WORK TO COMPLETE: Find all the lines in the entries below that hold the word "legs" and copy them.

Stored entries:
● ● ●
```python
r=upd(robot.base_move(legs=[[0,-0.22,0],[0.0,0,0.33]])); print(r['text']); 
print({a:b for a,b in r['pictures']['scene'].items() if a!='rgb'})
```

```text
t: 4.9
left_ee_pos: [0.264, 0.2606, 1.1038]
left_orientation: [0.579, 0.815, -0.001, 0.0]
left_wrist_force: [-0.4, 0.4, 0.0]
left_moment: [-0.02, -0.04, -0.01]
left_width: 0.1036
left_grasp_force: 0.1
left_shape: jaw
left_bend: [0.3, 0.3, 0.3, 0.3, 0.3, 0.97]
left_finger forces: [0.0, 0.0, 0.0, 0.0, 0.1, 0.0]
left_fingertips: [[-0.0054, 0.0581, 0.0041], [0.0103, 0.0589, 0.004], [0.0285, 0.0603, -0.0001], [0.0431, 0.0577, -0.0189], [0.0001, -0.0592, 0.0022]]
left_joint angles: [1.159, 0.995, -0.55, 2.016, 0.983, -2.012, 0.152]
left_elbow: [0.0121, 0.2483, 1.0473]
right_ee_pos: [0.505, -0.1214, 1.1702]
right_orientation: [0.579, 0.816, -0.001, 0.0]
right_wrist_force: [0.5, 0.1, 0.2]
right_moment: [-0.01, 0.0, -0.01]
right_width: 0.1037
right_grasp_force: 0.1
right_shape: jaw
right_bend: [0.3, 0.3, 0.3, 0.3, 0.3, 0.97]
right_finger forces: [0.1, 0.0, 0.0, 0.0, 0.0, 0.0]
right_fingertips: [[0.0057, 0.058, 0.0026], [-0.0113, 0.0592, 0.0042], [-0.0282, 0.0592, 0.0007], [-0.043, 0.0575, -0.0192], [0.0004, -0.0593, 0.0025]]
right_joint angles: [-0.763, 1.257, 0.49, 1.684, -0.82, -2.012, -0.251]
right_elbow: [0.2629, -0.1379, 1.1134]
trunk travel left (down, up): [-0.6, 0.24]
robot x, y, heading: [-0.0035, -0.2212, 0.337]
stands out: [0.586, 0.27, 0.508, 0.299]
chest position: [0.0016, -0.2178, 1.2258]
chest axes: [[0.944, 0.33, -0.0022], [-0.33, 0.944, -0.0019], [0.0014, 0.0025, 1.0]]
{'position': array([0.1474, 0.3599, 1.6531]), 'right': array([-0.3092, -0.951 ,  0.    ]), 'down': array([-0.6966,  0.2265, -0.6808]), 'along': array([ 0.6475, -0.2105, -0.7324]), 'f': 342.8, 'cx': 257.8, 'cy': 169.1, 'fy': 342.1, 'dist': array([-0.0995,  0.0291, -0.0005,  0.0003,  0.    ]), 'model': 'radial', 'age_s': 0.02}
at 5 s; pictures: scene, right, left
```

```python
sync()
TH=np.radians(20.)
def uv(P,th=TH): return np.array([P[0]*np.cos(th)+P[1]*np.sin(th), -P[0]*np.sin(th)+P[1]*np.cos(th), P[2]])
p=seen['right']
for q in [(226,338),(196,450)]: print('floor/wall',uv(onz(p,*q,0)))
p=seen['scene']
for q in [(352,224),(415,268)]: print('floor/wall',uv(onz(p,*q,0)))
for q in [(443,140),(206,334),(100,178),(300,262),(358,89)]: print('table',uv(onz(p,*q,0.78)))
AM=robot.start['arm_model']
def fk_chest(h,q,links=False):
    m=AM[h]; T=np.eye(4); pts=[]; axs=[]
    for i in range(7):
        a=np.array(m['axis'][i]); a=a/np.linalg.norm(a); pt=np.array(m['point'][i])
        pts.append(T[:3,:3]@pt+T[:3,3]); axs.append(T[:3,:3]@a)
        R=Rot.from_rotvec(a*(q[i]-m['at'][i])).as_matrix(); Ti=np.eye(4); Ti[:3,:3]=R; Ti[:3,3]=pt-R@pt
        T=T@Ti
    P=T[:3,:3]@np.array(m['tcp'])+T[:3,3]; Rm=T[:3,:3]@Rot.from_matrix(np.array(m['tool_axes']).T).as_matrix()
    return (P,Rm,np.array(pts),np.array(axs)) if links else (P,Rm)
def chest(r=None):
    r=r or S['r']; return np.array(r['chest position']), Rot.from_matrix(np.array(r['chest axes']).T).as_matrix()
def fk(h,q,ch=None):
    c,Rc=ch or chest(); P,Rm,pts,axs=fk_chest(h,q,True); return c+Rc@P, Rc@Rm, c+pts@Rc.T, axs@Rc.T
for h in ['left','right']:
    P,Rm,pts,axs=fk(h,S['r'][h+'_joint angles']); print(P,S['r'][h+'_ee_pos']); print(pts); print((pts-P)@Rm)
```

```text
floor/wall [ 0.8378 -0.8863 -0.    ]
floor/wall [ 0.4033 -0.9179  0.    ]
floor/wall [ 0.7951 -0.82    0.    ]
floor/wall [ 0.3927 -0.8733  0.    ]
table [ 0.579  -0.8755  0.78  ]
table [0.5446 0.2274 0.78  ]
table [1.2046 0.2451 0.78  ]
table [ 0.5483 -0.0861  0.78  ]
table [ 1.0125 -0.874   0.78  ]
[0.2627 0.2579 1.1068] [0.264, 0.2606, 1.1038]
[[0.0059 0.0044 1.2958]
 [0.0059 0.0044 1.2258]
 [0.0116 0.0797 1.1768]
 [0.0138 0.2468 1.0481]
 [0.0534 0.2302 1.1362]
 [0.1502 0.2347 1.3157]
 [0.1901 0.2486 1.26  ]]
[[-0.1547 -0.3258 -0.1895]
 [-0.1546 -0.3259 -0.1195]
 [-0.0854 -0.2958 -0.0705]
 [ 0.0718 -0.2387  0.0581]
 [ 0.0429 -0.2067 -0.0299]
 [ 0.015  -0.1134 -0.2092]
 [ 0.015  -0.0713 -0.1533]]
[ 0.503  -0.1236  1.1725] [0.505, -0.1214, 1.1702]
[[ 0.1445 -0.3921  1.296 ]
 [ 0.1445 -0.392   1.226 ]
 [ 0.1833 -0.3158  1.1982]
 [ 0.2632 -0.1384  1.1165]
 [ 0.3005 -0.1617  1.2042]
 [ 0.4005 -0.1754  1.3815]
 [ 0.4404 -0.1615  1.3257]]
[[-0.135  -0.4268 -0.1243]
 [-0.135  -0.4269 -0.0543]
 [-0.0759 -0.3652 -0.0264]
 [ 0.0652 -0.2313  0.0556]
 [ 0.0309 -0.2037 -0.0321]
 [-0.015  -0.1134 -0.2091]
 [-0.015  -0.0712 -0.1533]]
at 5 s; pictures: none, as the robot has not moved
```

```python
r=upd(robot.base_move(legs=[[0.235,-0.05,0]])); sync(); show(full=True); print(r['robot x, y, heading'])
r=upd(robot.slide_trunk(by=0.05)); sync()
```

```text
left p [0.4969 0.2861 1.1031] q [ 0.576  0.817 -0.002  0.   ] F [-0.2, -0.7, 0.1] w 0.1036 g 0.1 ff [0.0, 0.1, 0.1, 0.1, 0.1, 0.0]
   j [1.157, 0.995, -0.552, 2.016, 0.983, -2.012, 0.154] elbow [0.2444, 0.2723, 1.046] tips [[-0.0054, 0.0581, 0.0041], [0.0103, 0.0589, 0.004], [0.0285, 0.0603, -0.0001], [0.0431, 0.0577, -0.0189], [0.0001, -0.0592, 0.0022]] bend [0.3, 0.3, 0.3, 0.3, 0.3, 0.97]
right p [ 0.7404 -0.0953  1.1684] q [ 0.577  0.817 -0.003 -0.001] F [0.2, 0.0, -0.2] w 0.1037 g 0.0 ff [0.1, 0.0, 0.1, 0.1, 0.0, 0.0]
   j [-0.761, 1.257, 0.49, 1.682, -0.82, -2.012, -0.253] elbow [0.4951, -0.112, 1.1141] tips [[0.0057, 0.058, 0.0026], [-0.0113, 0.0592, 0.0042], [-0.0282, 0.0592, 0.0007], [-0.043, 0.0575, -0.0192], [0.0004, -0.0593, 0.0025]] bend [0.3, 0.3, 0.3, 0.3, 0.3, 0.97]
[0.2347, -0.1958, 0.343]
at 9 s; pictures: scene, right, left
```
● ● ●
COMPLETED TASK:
r=upd(robot.base_move(legs=[[0,-0.22,0],[0.0,0,0.33]])); print(r['text']); 
r=upd(robot.base_move(legs=[[0.235,-0.05,0]])); sync(); show(full=True); print(r['robot x, y, heading'])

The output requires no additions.